Enfin, certains dirigeants africains y trouvent intérêt car ce système entraîne aussi un « siphonage » des ressources vers l’Europe. Puisqu’il n’y a pas de limites à la convertibilité, les élites locales ont tout loisir de placer leur argent sur un compte étranger ou d’acheter un appartement dans une métropole européenne par exemple. Il existe effectivement des élites rentières qui n’ont pas intérêt à faire évoluer ce système. C’est en ce sens que l’on peut parler de servitude volontaire.
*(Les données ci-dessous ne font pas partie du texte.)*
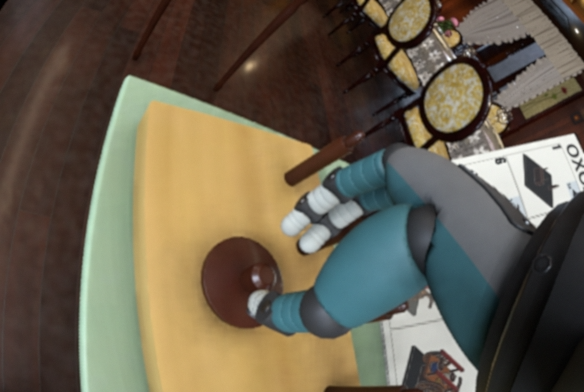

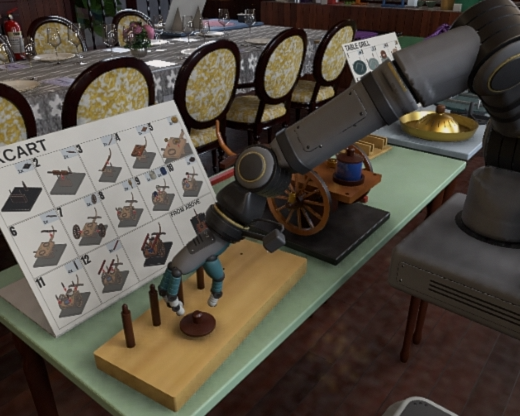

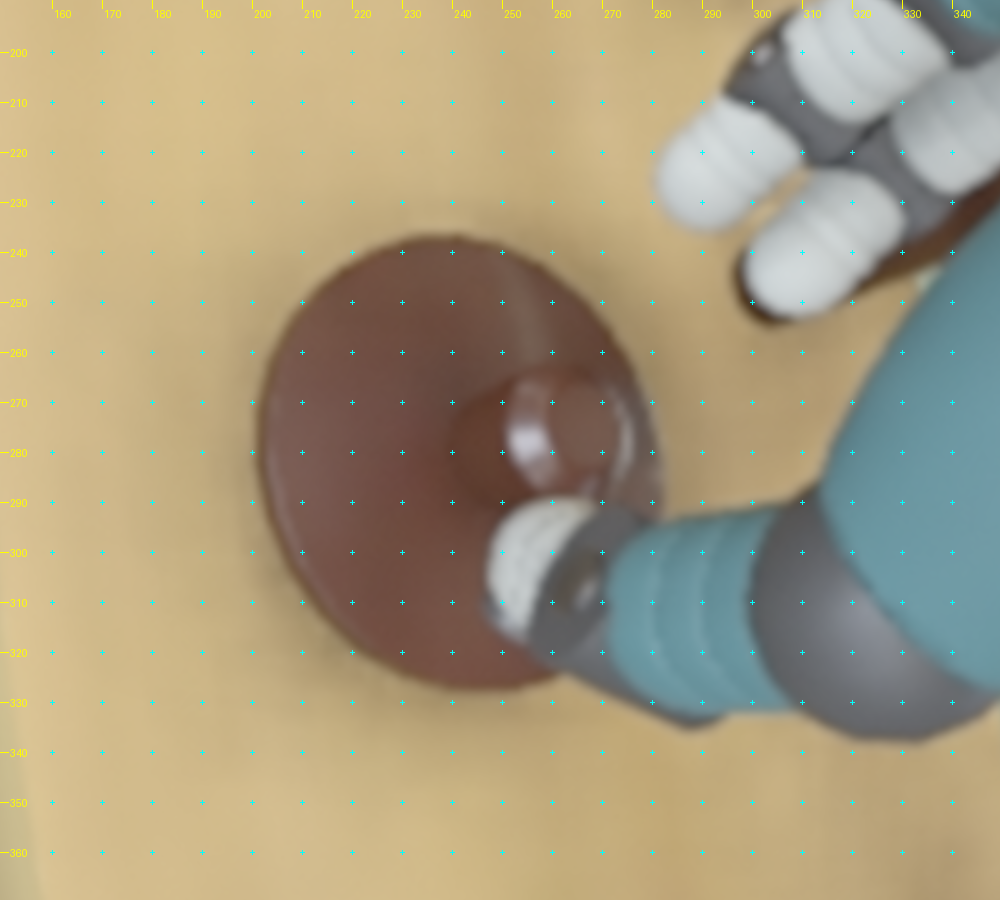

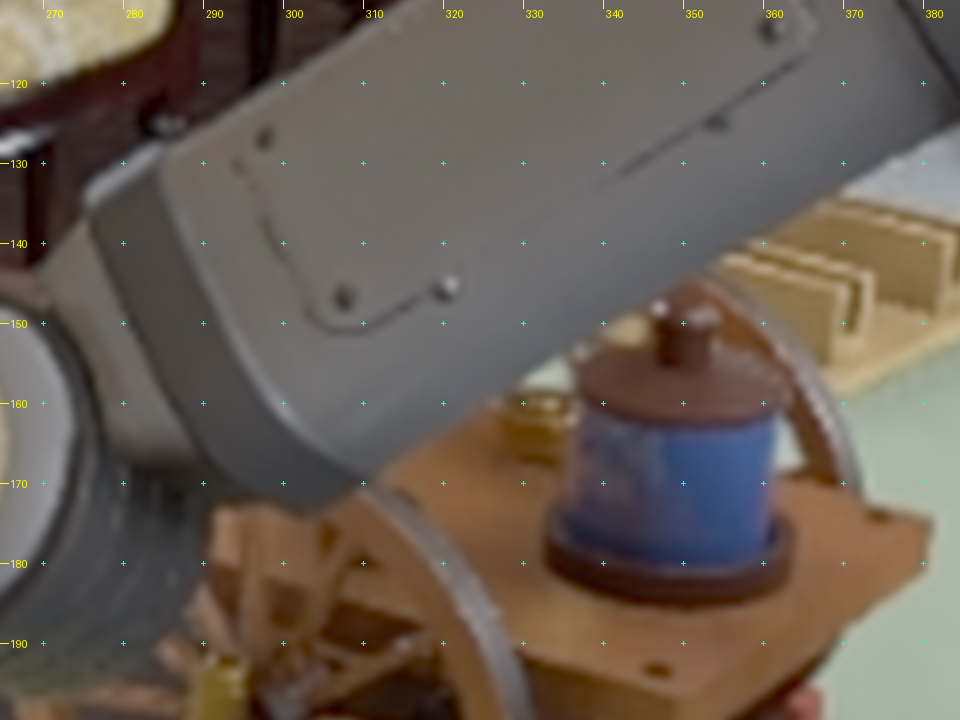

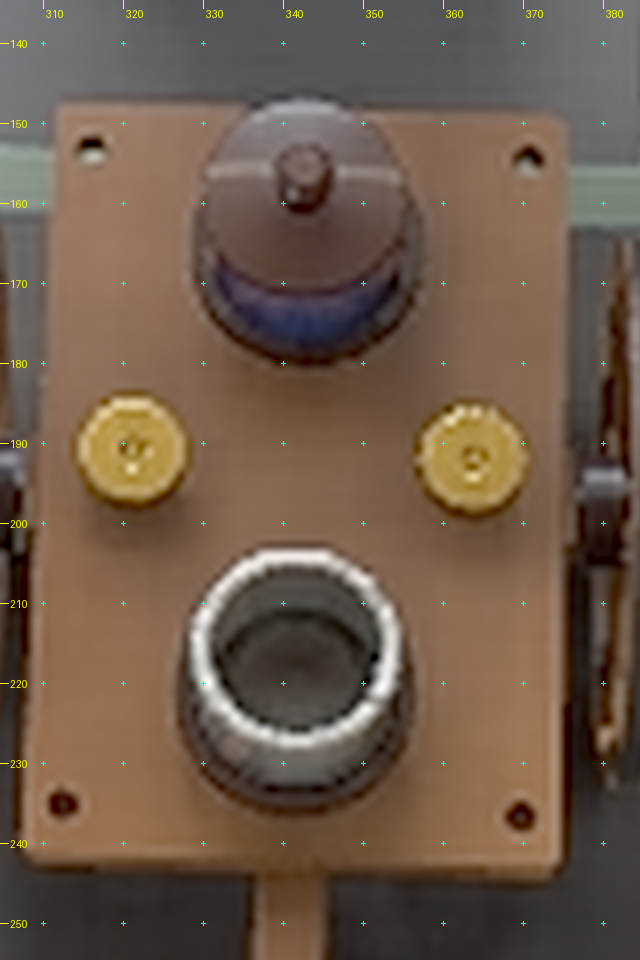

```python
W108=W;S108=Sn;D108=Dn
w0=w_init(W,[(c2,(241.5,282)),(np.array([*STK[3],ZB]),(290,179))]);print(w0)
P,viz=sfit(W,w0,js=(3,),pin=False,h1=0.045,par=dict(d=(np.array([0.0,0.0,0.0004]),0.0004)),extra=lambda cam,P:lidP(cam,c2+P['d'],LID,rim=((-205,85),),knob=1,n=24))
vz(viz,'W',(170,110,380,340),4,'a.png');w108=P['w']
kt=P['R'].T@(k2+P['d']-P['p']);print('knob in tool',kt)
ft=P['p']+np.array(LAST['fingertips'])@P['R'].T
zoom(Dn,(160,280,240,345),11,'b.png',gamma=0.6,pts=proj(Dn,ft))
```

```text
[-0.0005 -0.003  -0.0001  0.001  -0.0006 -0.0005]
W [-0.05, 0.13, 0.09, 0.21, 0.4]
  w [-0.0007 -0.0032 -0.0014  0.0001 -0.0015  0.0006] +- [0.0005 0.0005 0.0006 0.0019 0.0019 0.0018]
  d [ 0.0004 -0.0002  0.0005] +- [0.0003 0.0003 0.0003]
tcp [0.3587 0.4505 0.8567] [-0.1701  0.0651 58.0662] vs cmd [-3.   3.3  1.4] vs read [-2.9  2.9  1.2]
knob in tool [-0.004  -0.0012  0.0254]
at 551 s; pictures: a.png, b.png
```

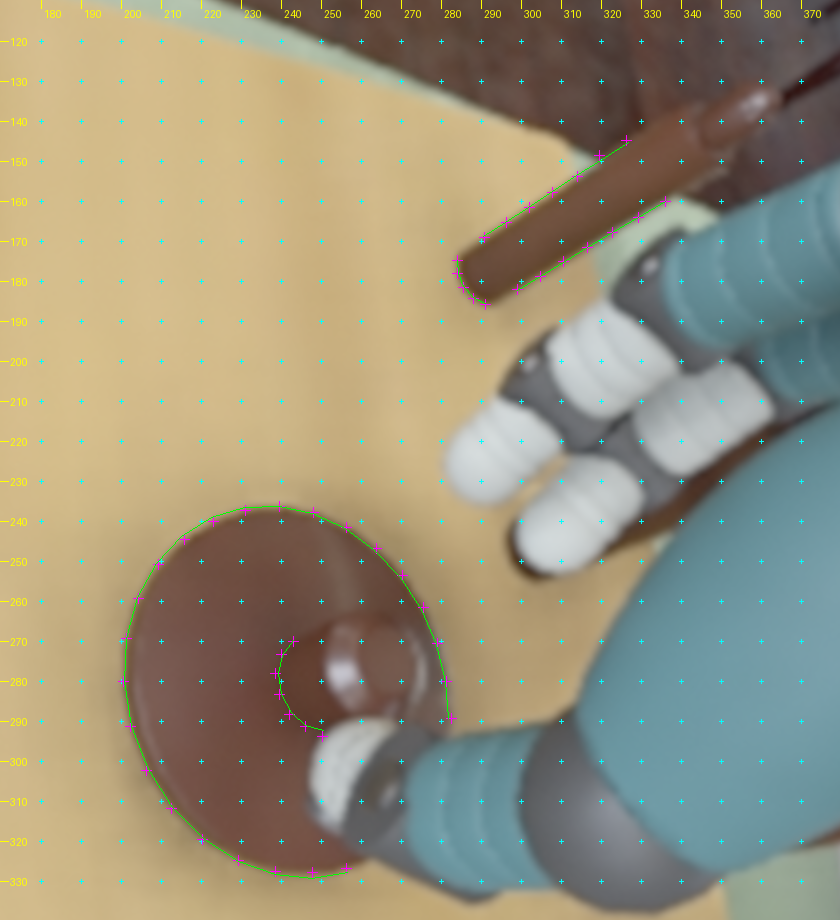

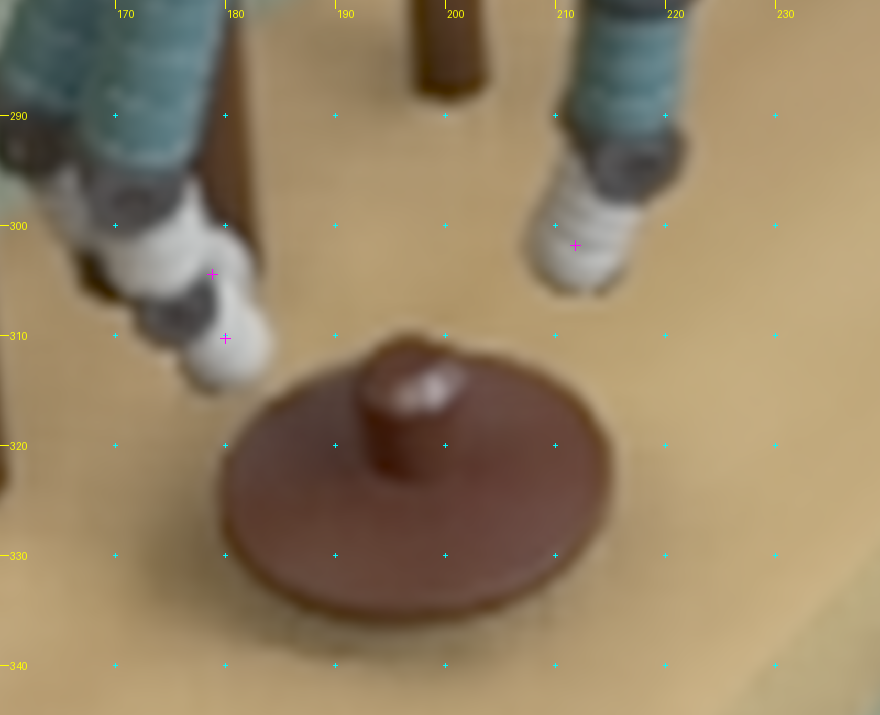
Par exemple, en Guinée Equatoriale, la moitié du PIB en valeur, est transférée à l’étranger soit plus de 6 milliards USD en 2017. C’est considérable. La soutenabilité du système CFA dépendra des pouvoirs politiques de la zone Franc. Un abandon du système CFA doit avoir pour préalable un renforcement de la gouvernance et une très forte augmentation du capital institutionnel dans ces pays.
Maintenant comment sortir du FCFA ?
« Tout projet, surtout quand il induit des changements profonds, doit obéir à une conduite et un processus devant conduire, en amont, à réunir les moyens du parvenir et, en aval, les conditions de sa réalisation » .
Mr Ousmane Sonko l’a bien précisé lors de sa conférence à Sciences PO Paris le vendredi 23 novembre 2018, ce sera une sortie concertée avec les 14 pays d’Afrique qui ont comme monnaie le FCFA. M. SONKO n’a jamais parlé de sortie brutale mais plutôt d’une sortie concertée, réfléchie et négociée avec ses partenaires de la sous-région.
Dans son livre-vision Solutions, le président du parti PASTEF les Patriotes y expose plusieurs pistes :
• D’abord « lancer une monnaie sous régionale dans le cadre de la CEDEAO. Cela suppose une Banque centrale forte sous contrôle démocratique exclusif des Etats, capable de maîtriser l’émission monétaire, les taux d’intérêt, et de décider du cours de la monnaie et du change.
Cette politique de la monnaie et du change s’oppose radicalement au système actuel de la BCEAO axé sur les politiques de convertibilité forcée, de parité fixe CFA/ EURO sans politique de change et de dépôt des réserves dans le compte d’opération du trésor français »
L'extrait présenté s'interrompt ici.